SiriusXM Canada has reached a settlement with the Competition Bureau over so-called “drip pricing” that will see the satellite radio provider pay a $3.3 million penalty.
A bureau investigation found that outside the province of Quebec, SiriusXM advertised its satellite radio and streaming subscription plans at prices that were not attainable to consumers due to an additional mandatory “Music Royalty and Administrative Fee” which increased the monthly cost of a plan by 10 to 20%. The bureau says the offer was promoted across the company’s website, as well as in promotional emails and direct mail.
As part of the agreement registered with the Competition Tribunal, SiriusXM will cover the cost of the bureau’s investigation (an additional $30,000), in addition to the penalty. The company has also agreed not to engage in drip pricing, nor promote subscription plans at prices that are unattainable and has committed to enhancing its compliance program and implement new procedures compliant with the law.

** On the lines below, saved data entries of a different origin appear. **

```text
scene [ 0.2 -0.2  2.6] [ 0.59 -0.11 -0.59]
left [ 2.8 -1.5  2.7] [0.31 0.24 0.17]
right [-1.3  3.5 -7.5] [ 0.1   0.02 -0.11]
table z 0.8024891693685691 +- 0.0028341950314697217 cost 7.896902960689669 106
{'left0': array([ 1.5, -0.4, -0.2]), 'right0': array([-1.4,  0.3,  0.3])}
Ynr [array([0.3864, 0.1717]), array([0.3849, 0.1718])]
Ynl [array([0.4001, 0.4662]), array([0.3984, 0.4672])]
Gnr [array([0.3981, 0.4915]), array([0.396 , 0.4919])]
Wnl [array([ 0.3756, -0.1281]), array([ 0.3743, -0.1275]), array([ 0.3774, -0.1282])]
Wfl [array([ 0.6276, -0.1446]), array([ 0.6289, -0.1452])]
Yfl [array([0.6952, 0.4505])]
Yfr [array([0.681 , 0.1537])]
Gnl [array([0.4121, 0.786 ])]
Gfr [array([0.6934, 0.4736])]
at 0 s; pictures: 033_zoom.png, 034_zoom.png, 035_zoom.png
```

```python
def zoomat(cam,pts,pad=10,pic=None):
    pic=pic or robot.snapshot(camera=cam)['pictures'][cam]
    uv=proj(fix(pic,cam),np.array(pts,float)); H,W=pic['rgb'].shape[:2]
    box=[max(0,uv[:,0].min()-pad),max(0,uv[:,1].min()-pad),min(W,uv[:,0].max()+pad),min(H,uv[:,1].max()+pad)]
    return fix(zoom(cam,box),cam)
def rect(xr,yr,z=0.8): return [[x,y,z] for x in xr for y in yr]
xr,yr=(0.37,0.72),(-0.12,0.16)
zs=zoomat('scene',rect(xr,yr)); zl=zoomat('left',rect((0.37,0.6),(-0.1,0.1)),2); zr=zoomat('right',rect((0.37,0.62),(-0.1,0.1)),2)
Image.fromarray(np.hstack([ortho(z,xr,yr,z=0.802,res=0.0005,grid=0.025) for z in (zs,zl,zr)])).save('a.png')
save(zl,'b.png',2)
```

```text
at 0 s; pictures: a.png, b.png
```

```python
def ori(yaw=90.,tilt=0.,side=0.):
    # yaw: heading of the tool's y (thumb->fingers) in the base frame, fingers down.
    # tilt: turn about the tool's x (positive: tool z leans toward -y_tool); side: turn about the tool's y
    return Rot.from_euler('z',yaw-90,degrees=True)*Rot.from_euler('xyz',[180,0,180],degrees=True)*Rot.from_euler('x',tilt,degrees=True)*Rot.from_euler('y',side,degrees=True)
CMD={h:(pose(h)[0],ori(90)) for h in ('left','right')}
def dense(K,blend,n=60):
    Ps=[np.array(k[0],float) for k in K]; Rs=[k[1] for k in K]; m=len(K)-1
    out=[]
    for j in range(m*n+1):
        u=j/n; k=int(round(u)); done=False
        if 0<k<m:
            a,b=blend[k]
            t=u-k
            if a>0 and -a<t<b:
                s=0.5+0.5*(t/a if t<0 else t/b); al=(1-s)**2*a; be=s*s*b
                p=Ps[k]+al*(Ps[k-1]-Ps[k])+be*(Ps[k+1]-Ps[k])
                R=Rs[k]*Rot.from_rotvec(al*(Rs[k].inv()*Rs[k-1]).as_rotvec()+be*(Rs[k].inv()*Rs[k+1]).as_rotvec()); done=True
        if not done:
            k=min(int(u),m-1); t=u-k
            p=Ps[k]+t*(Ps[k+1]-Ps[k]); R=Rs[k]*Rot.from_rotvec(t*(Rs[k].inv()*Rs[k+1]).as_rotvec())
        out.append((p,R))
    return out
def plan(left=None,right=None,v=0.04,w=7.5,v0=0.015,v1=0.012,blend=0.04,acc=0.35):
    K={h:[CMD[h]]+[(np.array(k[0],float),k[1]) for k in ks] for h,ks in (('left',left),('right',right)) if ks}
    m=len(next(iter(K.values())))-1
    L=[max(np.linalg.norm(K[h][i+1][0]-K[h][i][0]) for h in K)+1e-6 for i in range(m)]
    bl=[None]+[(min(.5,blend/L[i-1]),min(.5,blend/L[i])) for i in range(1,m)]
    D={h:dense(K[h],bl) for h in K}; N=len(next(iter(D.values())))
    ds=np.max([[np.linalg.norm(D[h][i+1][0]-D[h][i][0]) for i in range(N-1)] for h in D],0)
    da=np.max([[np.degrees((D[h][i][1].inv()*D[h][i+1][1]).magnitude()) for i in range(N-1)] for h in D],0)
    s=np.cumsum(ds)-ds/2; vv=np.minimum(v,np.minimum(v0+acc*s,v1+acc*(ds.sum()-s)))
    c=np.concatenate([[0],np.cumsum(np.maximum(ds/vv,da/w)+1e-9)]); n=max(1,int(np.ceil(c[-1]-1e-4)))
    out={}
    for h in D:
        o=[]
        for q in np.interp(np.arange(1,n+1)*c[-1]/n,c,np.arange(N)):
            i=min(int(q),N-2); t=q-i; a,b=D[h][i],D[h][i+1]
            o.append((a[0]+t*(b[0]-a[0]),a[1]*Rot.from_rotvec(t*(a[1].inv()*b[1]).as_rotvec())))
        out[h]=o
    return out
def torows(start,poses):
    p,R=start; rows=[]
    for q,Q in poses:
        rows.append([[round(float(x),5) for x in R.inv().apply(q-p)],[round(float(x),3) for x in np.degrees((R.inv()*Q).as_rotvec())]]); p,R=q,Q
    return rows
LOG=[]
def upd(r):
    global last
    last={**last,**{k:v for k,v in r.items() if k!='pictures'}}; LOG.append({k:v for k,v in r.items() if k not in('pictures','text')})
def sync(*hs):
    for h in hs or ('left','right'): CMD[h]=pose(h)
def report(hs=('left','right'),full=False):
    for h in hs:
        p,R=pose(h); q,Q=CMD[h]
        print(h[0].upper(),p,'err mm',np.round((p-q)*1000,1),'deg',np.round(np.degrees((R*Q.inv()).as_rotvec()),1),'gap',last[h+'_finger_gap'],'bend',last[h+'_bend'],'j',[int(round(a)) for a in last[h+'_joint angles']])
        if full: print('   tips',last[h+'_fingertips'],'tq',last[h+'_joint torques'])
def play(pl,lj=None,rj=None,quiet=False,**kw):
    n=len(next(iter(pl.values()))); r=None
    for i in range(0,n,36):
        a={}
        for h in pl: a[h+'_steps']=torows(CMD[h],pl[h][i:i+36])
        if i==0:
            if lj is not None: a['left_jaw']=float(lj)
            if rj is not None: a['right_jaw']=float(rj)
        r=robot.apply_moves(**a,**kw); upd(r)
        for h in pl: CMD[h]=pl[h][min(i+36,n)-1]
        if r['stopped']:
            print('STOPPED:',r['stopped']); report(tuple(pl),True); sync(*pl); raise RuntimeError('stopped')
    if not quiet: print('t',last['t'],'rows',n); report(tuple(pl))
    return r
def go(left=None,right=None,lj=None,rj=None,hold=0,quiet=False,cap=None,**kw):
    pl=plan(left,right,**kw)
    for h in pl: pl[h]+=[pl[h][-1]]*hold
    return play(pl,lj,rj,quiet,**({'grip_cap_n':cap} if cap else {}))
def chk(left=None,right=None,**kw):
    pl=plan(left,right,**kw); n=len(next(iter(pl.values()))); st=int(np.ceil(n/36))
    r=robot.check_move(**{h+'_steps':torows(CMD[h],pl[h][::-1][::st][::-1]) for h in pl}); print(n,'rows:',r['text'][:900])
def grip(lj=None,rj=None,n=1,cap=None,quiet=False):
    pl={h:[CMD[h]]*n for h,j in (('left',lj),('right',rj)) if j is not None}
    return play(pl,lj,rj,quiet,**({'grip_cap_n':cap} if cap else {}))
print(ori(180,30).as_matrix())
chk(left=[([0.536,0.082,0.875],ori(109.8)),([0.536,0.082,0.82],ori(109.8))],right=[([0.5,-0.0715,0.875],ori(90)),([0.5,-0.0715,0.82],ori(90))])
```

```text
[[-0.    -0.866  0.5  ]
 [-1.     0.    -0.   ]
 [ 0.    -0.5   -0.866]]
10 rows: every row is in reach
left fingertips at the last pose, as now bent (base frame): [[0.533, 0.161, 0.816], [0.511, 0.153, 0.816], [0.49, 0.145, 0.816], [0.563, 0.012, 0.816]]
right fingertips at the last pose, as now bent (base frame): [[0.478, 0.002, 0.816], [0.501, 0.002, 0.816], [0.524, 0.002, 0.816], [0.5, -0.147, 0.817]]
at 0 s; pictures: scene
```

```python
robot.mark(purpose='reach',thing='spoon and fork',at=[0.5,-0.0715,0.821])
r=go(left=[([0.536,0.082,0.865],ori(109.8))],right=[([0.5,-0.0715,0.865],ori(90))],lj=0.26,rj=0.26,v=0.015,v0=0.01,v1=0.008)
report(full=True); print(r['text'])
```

“Canadians should be able to trust that the price they see is the one they pay,” said Commissioner of Competition Matthew Boswell, in a Competition Bureau release. “Consumers are entitled to clear and precise information, and should never be surprised by hidden or additional fees. Businesses should review their marketing claims and make sure their prices are always displayed upfront.”
Drip pricing has been formally recognized as a harmful business practice since 2022 following an amendment to the Competition Act. The bureau has taken previous action under the Deceptive Marketing Practices provision of the Act to take action in the car rental, online sporting and entertainment ticketing industries.